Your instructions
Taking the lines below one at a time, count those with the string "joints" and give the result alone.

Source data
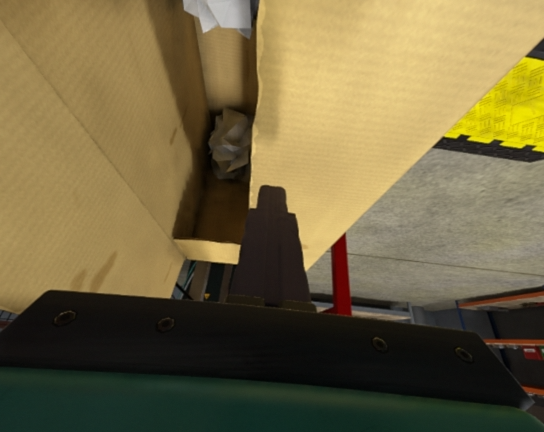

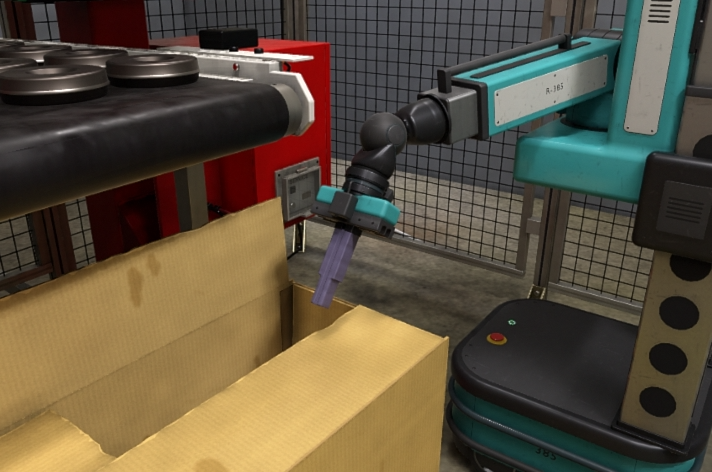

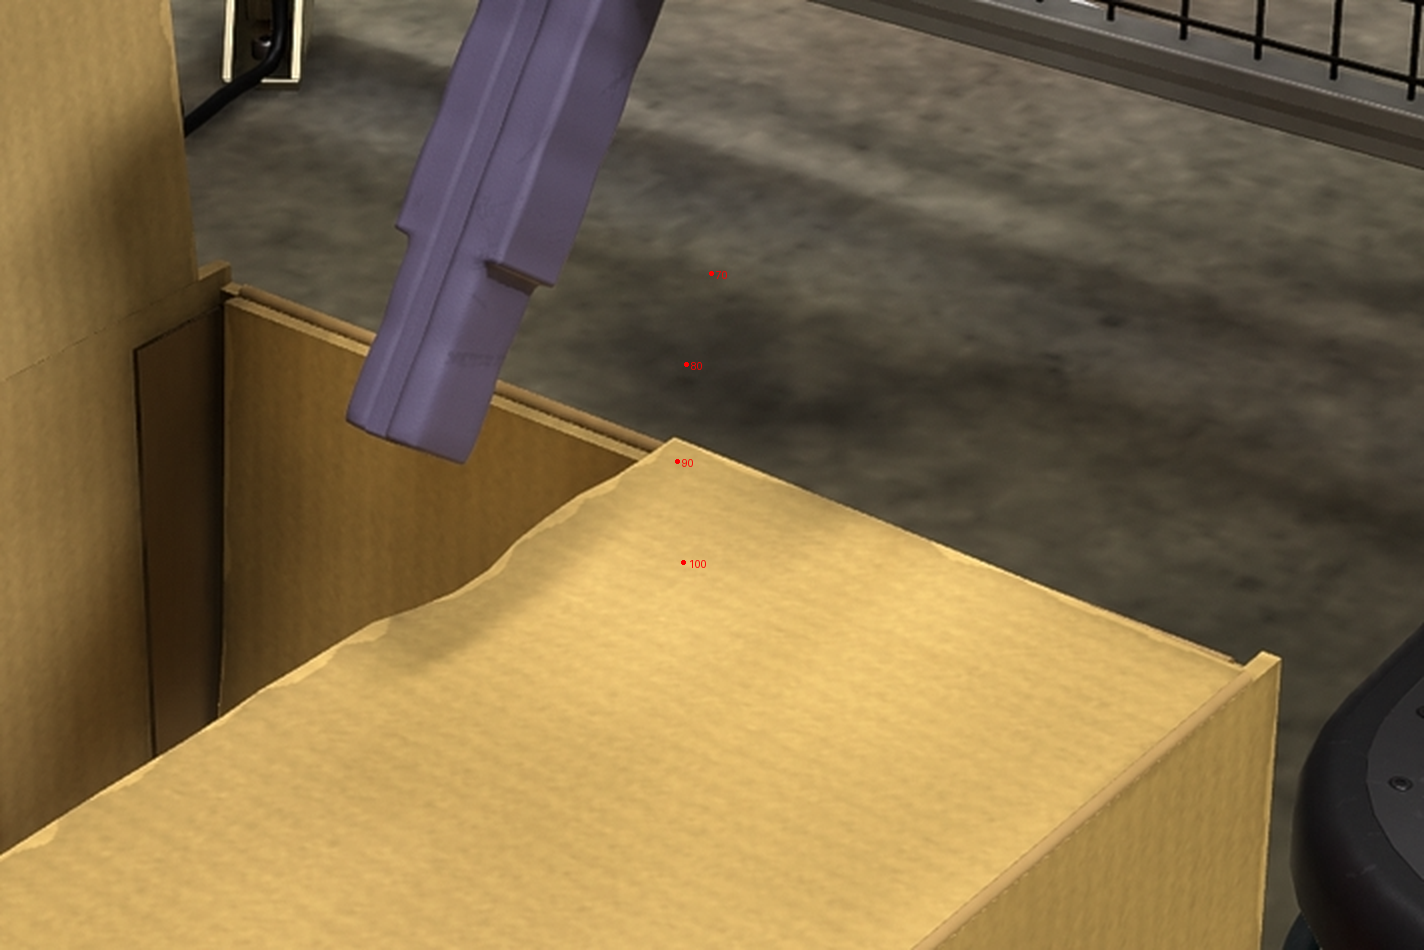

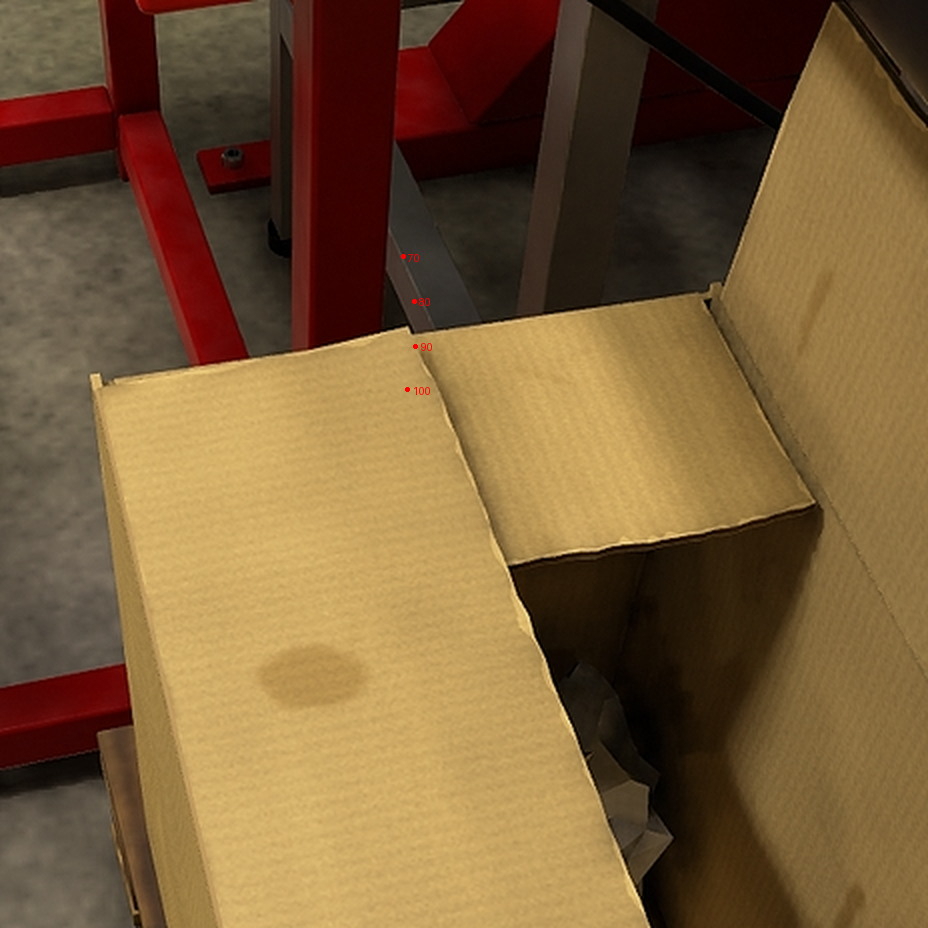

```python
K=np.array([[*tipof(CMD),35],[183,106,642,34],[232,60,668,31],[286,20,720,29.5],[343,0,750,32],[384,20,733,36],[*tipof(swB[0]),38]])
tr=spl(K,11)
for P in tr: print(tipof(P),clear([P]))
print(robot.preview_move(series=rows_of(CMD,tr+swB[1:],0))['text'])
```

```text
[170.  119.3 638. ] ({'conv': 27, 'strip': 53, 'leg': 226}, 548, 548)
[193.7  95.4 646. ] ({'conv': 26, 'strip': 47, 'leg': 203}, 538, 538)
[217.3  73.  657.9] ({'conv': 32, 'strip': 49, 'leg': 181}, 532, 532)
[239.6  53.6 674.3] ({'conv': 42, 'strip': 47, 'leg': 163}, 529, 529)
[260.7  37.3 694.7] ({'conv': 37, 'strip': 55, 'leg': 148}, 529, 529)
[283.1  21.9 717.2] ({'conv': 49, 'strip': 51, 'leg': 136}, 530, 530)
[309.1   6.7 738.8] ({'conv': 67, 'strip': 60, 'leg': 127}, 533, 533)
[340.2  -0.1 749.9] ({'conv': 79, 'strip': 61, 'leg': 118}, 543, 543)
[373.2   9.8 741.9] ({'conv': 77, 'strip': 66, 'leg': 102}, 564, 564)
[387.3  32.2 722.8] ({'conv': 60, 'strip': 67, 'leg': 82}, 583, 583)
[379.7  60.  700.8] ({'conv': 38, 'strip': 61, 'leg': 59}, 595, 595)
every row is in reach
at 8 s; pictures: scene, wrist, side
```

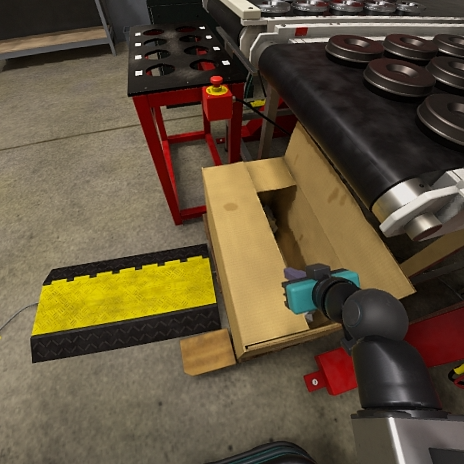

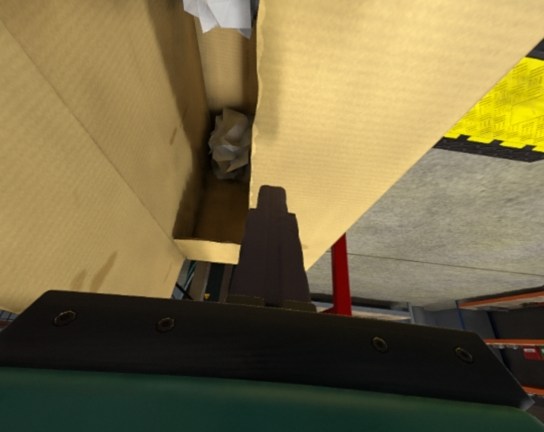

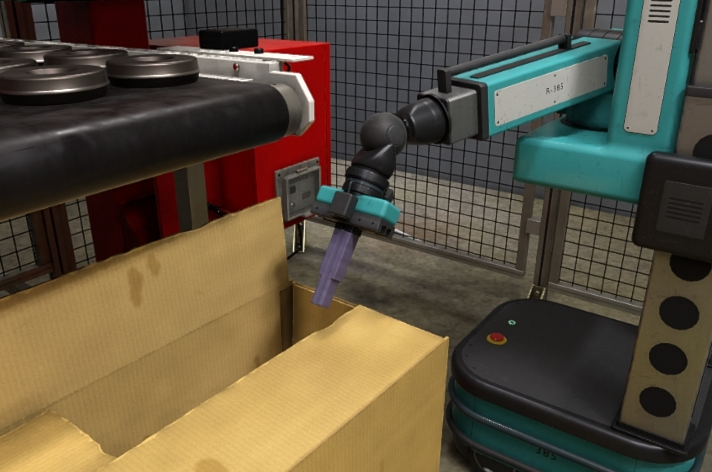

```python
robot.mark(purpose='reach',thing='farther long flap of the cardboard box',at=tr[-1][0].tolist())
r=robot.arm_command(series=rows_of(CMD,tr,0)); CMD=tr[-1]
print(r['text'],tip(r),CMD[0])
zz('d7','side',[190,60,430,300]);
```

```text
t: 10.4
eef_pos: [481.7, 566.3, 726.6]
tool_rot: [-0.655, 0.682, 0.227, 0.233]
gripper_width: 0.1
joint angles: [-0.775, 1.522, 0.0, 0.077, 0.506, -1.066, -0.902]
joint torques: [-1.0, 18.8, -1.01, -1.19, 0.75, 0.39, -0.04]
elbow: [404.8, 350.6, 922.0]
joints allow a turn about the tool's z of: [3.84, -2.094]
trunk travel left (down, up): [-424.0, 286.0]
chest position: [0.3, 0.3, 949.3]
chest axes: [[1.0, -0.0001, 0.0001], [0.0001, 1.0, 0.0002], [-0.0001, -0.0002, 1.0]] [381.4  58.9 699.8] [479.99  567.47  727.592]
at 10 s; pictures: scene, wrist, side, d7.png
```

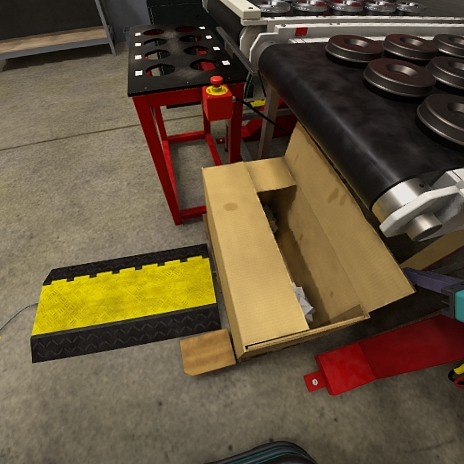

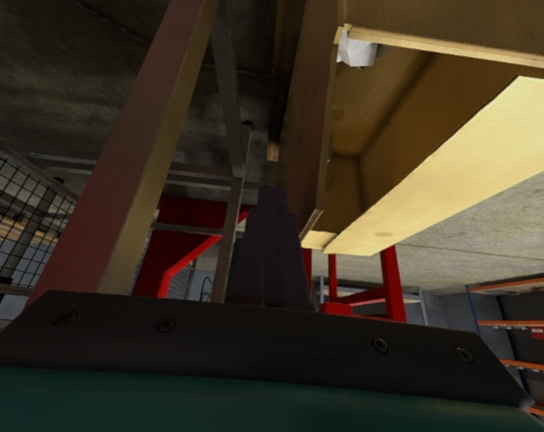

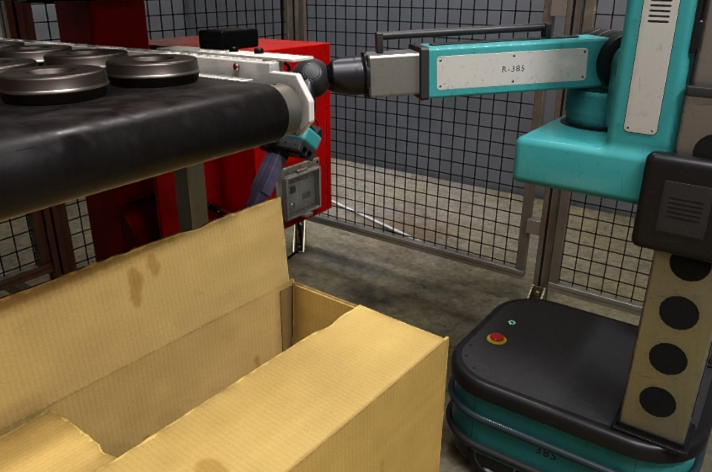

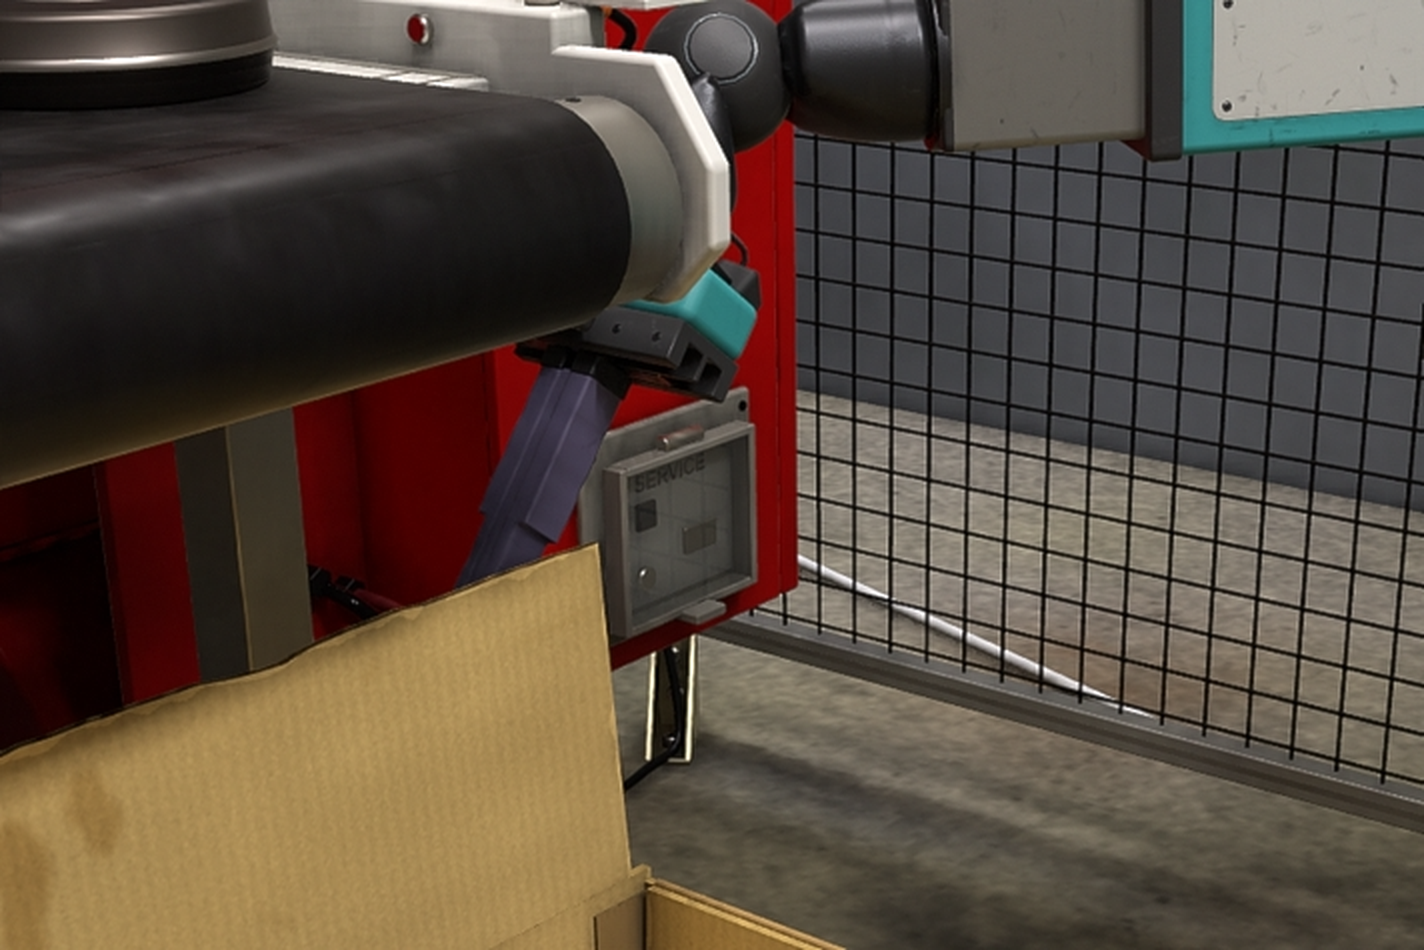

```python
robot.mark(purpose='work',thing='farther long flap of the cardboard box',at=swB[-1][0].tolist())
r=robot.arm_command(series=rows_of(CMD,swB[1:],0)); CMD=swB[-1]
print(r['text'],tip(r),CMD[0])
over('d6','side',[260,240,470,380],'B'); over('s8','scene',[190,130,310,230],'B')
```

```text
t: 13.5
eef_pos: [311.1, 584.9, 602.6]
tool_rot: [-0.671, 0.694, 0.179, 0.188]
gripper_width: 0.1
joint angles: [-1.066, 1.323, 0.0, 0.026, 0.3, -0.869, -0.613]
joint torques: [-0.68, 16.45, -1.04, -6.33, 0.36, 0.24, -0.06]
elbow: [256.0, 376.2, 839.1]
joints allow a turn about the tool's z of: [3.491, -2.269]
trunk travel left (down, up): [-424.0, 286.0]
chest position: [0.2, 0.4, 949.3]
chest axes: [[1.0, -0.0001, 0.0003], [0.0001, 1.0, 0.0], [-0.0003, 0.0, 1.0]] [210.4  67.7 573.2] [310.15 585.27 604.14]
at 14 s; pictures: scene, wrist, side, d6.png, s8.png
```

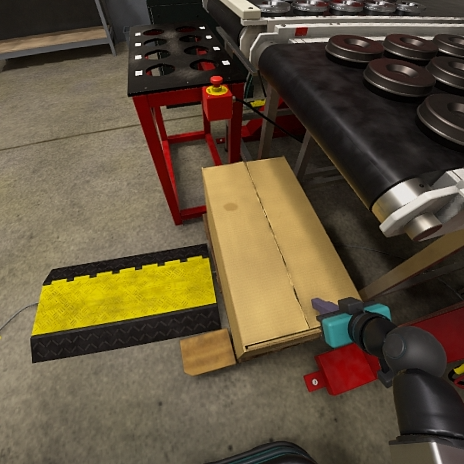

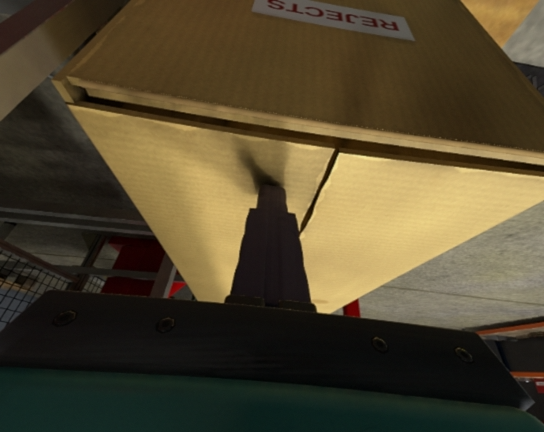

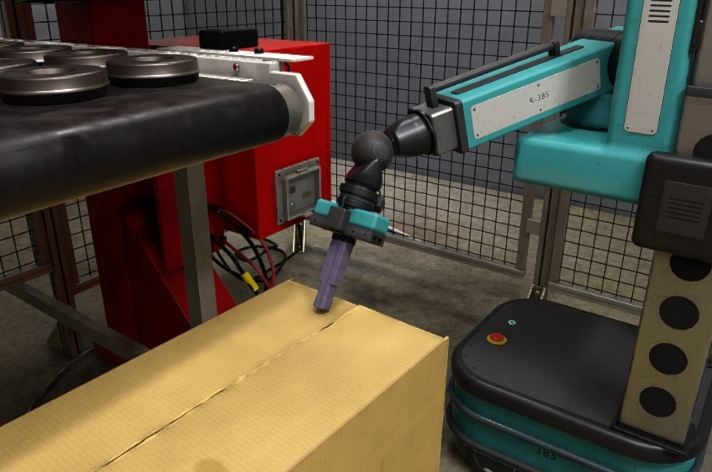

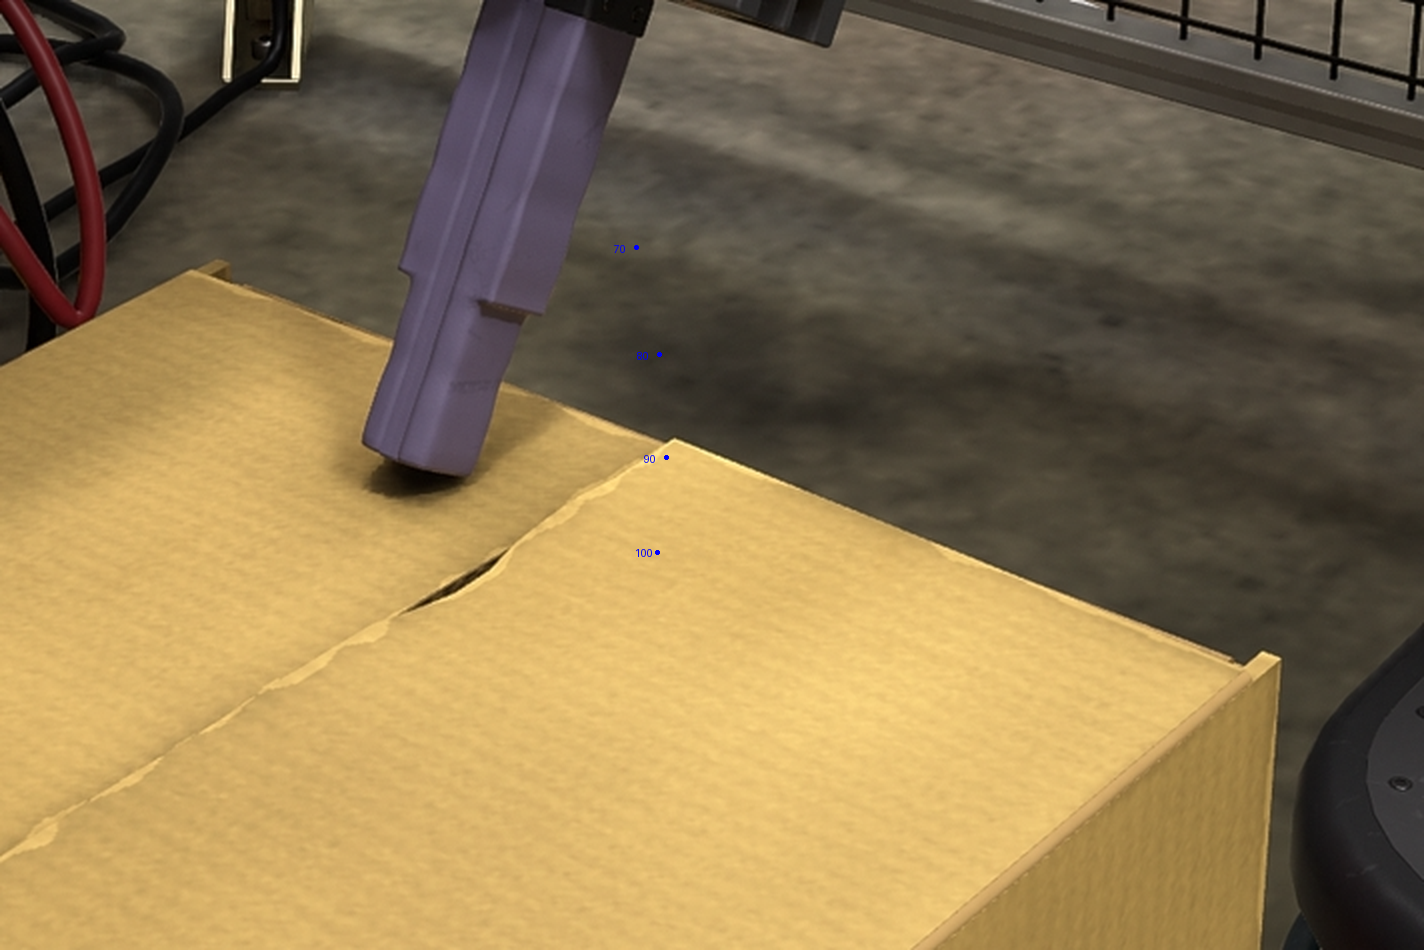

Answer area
2